Personal information
- Full name: Nataliia Yevhenivna Moskvina
- Born: 9 June 1988 (age 38) Kharkiv, Ukrainian SSR, Soviet Union
- Height: 167 cm (5 ft 6 in)

Gymnastics career
- Discipline: Trampoline gymnastics
- Country represented: Ukraine (2009(?)-)
- Club: ZSU/Kolos
- Head coach: Sergii Solomantin
- Assistant coach: Halyna Solomantina
- Medal record
Women's trampoline gymnastics
Representing Ukraine
World Games
| Gold medal – first place | 2017 Wrocław | Synchro |
World Championships
| Bronze medal – third place | 2015 Odense | Synchro |
| Bronze medal – third place | 2013 Sofia | Synchro |

= Nataliia Moskvina =

Ukrainian trampoline gymnast

Nataliia Yevhenivna Moskvina (Ната́лія Євге́нівна Москвіна́; born 9 June 1988 in Kharkiv) is a Ukrainian individual and synchronised trampoline gymnast, representing her nation at international competitions. She won the bronze medal at the 2013 World Games in Cali, Colombia.

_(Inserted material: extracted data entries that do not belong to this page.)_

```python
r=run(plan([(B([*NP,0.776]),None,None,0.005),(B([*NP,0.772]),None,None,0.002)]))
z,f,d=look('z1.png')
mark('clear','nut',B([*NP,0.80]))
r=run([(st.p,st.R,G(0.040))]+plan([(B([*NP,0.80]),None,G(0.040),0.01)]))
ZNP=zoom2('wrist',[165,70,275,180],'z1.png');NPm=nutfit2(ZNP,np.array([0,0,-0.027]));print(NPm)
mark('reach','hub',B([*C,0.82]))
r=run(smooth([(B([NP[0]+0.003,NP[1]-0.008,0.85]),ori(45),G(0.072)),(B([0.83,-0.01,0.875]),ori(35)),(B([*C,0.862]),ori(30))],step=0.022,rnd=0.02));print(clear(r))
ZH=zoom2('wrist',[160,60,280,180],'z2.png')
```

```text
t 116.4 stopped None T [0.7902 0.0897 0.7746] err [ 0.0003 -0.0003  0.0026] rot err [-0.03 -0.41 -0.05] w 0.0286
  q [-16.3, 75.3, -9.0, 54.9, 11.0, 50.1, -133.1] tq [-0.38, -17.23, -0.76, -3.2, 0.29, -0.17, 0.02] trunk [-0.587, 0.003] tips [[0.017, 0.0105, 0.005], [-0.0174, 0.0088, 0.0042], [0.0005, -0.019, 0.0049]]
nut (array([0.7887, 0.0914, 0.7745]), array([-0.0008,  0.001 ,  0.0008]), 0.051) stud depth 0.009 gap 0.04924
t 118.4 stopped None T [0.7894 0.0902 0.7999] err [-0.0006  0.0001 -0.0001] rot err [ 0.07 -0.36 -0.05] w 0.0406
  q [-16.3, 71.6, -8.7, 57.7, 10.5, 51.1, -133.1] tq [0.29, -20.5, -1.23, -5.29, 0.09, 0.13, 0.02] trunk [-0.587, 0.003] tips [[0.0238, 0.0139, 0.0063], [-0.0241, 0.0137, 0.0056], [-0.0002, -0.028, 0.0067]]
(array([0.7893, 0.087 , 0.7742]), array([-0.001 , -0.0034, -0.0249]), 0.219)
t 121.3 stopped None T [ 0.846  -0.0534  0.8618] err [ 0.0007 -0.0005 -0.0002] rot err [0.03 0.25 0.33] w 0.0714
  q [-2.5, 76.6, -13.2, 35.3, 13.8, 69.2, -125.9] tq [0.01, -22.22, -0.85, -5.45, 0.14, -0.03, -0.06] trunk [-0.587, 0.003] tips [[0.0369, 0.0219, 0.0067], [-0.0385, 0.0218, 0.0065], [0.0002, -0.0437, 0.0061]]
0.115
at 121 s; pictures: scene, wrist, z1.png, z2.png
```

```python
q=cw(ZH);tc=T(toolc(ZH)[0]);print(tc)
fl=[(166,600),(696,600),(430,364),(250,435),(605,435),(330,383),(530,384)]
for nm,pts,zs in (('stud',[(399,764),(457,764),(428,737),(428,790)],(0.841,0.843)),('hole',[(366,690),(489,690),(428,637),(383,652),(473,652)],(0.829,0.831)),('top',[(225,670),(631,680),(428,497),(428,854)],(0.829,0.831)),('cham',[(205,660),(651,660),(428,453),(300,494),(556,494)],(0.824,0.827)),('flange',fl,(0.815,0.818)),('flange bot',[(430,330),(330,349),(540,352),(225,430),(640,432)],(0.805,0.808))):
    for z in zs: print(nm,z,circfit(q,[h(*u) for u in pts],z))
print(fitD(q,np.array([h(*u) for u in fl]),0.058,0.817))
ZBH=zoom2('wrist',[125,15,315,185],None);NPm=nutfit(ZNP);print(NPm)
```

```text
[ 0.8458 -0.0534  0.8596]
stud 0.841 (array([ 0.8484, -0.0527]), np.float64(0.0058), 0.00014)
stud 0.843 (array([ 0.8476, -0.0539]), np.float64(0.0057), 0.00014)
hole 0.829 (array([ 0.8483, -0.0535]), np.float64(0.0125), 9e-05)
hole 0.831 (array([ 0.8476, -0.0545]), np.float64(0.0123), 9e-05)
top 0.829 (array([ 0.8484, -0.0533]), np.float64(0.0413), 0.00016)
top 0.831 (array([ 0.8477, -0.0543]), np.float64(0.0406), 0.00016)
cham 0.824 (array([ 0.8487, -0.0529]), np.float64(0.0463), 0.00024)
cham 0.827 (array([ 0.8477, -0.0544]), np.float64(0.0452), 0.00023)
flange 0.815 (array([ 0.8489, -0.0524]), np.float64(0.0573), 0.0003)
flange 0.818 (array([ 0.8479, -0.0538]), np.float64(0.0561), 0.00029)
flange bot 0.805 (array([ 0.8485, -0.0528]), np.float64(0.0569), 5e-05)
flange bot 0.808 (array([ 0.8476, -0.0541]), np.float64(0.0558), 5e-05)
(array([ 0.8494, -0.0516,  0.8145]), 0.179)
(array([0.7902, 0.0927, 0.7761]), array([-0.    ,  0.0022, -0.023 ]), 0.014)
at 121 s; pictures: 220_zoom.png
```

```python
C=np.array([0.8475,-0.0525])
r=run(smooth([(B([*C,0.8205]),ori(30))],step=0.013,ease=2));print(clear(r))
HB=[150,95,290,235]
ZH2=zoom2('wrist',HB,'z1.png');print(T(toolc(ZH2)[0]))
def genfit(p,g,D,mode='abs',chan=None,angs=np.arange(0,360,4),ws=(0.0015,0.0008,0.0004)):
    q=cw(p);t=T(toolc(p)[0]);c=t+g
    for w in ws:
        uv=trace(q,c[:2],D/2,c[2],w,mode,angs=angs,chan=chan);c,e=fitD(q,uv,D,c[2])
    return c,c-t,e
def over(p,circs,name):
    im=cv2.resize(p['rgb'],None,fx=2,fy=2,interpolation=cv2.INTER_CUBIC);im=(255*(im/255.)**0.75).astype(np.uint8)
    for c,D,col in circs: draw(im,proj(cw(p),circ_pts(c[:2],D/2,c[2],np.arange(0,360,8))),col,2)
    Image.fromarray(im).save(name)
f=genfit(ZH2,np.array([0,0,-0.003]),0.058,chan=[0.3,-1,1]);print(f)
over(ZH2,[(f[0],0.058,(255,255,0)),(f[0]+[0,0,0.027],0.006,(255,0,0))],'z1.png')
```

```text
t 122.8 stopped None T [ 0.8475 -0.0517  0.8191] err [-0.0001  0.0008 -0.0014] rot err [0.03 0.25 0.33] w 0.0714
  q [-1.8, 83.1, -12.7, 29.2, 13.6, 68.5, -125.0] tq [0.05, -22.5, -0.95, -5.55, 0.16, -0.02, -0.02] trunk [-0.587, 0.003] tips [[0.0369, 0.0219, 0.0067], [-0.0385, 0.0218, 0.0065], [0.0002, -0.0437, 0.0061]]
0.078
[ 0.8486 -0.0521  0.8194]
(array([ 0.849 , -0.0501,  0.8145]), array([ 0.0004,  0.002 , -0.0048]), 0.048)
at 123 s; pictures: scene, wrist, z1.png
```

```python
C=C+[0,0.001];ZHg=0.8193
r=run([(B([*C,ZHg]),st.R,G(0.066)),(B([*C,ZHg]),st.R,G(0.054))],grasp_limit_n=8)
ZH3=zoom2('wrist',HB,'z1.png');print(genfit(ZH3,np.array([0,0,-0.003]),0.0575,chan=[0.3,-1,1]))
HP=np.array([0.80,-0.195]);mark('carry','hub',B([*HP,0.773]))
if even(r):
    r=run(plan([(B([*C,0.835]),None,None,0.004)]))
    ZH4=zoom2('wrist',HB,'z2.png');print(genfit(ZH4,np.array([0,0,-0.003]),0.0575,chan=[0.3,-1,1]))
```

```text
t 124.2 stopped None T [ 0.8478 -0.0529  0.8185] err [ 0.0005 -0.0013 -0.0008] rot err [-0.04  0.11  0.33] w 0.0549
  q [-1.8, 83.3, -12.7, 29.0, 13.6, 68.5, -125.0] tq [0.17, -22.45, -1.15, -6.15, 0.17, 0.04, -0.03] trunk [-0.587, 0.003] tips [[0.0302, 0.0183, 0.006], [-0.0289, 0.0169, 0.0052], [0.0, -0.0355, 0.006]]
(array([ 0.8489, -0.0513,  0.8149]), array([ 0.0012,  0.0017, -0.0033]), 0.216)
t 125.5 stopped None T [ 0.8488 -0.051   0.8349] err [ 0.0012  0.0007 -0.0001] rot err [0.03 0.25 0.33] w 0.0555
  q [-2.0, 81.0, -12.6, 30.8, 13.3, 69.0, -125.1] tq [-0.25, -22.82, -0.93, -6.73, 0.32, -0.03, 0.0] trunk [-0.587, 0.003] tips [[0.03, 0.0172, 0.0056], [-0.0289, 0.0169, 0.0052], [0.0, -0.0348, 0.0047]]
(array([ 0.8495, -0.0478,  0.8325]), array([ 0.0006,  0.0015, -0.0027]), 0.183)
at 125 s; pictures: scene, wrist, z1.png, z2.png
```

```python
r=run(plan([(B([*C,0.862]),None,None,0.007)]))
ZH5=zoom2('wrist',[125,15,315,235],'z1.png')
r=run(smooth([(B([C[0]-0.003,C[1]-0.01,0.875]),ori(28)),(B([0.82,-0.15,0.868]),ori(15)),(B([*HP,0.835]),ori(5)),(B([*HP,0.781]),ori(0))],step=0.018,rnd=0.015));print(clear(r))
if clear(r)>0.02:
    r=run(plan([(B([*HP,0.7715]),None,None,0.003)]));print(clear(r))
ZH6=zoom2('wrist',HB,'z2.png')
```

She participated at the 2015 European Games in Baku. She competed at world championships, including at the 2009, 2010, 2011, 2013, 2014 and 2015 Trampoline World Championships.

She won the gold medal in Women's Synchro at The World Games 2017 in Wrocław, Poland.

==Personal life==
She lives in Kharkiv, in the city where she also was born. She is also in the army.